托尔斯泰 (他畏缩了)〔秘书跳到大学生甲的面前,要严厉地申斥他,但托尔斯泰已经镇静下来,轻轻地把他推到一边〕您不要这样!这个年轻人向我的良心提出的问题是好的……一个很好的,一个非常出色的,一个真正迫切的问题。我要努力老实地回答这个问题。(他移近了一小步,振作起来,他的声音变得沙哑、委婉)您问我,为什么我不按照我的学说和我的话去自己承受苦难?我回答您,心怀极端的羞惭:如果说我这么长时间地逃避了我神圣的义务,那是……那是……因为我……太怯懦了,太软弱了或者太不诚实了,我是一个卑劣的,渺小的,有罪的人……因为上帝直到今天还没有赋予我力量去最终完成这件不应推延的事情。年轻的陌生人,您讲得可怕,直刺我的良心。我知道,我必须做的,连千分之一都没做到;我羞愧地承认,我该离开这个奢侈的家和我感到是一种罪恶的我的生活方式,这早就是我的义务了,并且完全像您所说的那样,作为一个朝圣者行走在大街上;我知道,除了我灵魂深处的羞耻和对自己的卑鄙的屈服之外,没有别的回答。〔大学生畏缩地退了一步,惊愕地沉默不语。间歇。随后托尔斯泰继续说下去,声音更加轻微〕但是,也许……也许我还在受苦……也许我正因为我没有力量和不够诚实去履行我在人前说的话而在受苦。

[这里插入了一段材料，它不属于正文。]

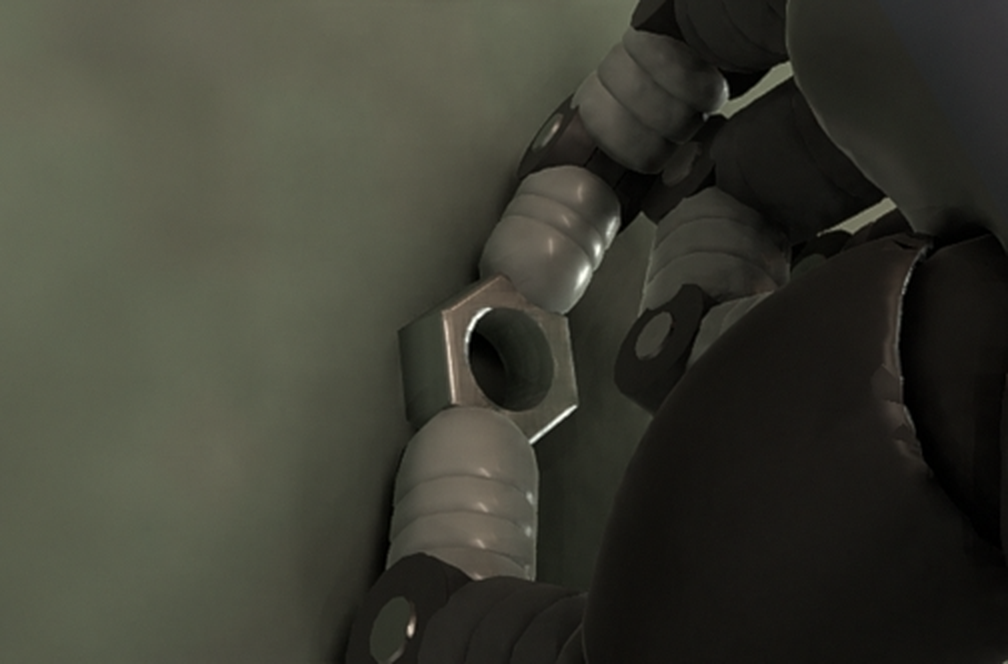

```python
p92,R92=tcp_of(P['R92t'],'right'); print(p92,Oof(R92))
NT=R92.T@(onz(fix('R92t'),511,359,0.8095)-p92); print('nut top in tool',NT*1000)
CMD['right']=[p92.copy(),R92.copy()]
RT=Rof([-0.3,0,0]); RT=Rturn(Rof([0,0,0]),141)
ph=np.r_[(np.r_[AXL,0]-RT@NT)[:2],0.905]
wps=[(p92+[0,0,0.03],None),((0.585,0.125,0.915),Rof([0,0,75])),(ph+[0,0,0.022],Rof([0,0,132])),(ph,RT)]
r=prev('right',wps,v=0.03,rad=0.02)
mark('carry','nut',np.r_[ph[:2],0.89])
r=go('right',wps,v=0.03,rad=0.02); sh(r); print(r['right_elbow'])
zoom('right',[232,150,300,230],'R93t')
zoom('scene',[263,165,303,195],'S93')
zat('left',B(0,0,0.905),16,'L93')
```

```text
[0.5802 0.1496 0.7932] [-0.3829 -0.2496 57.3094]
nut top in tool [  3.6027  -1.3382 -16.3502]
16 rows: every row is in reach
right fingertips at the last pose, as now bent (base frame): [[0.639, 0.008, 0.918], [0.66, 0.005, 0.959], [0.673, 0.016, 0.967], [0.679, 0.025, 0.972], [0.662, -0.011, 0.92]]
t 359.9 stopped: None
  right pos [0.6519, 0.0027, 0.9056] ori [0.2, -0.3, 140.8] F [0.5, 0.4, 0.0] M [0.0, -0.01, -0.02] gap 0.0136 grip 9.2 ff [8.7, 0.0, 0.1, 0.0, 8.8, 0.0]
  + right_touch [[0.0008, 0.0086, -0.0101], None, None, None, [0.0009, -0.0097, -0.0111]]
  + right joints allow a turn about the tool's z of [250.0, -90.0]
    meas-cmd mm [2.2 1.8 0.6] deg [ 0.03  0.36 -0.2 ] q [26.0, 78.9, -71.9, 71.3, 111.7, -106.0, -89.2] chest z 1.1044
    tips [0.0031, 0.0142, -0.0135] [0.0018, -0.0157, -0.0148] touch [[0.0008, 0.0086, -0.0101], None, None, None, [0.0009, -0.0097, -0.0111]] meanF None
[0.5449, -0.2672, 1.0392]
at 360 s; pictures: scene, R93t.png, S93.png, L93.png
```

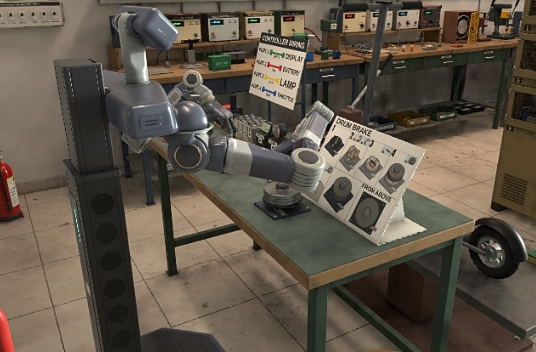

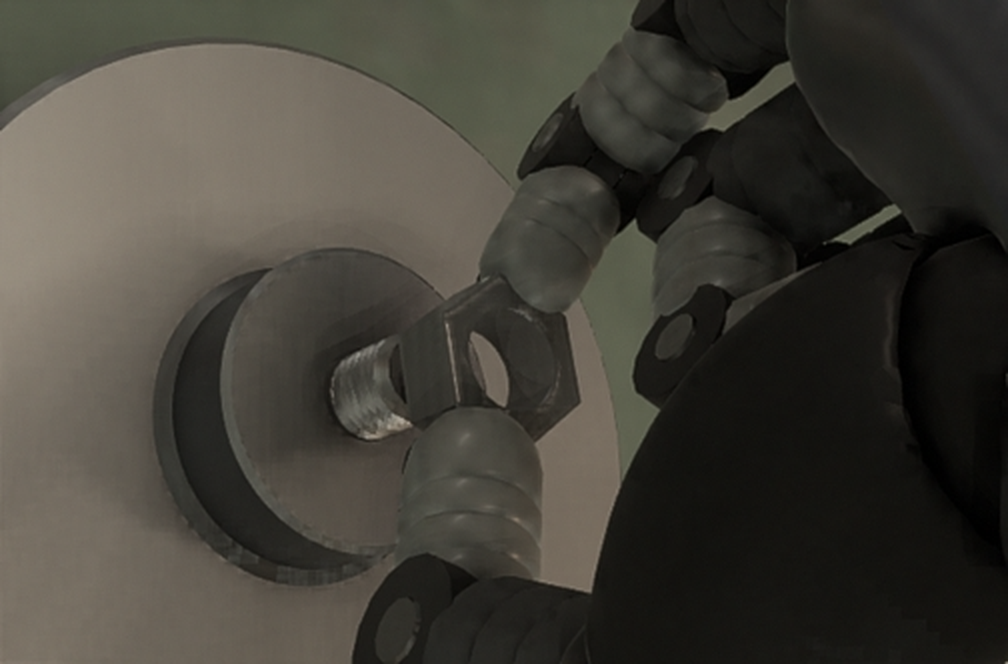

也许我的良心正在这儿受苦,比肉体上的可怕折磨更为厉害,也许上帝恰恰给我铸造了这个十字架,这幢房子比我身处监狱,脚上戴着镣铐更加痛苦……但您是对的,这种苦难毫无用处,因为这只是一种我个人的苦难,可我却傲慢自负,还以此为荣。

大学生甲 (有些羞愧地)我请您原谅,列夫·托尔斯泰,如果我由于个人的激动而……

托尔斯泰 不,不,正相反,我感谢您!谁震动了我们的良心,即使是拳头,那对我们也是做了好事。(片刻沉默。托尔斯泰又平静地说)你们二位还有其他问题问我吗?

大学生甲 没有了,这是我们唯一的一个问题。我认为,您拒绝支持我们,这是俄罗斯的不幸,是全人类的不幸。因为没有人能再阻止这场造反,这场革命了;我感觉到了,这场革命会十分可怕,比这个地球上的所有革命都更加可怕。注定去领导这场革命的人是铁汉子,是毫不留情意志刚强的男子汉,决不宽容。如果是您领导我们,那您的榜样能赢得成百万人,牺牲必定会少一些……

托尔斯泰 哪怕是只有一个生命因我的过错而死,我就无法在我的良心面前做出回答。

〔楼下响起了吃饭的铃声。

秘书 (朝向托尔斯泰,打断他的话)是午饭的铃声。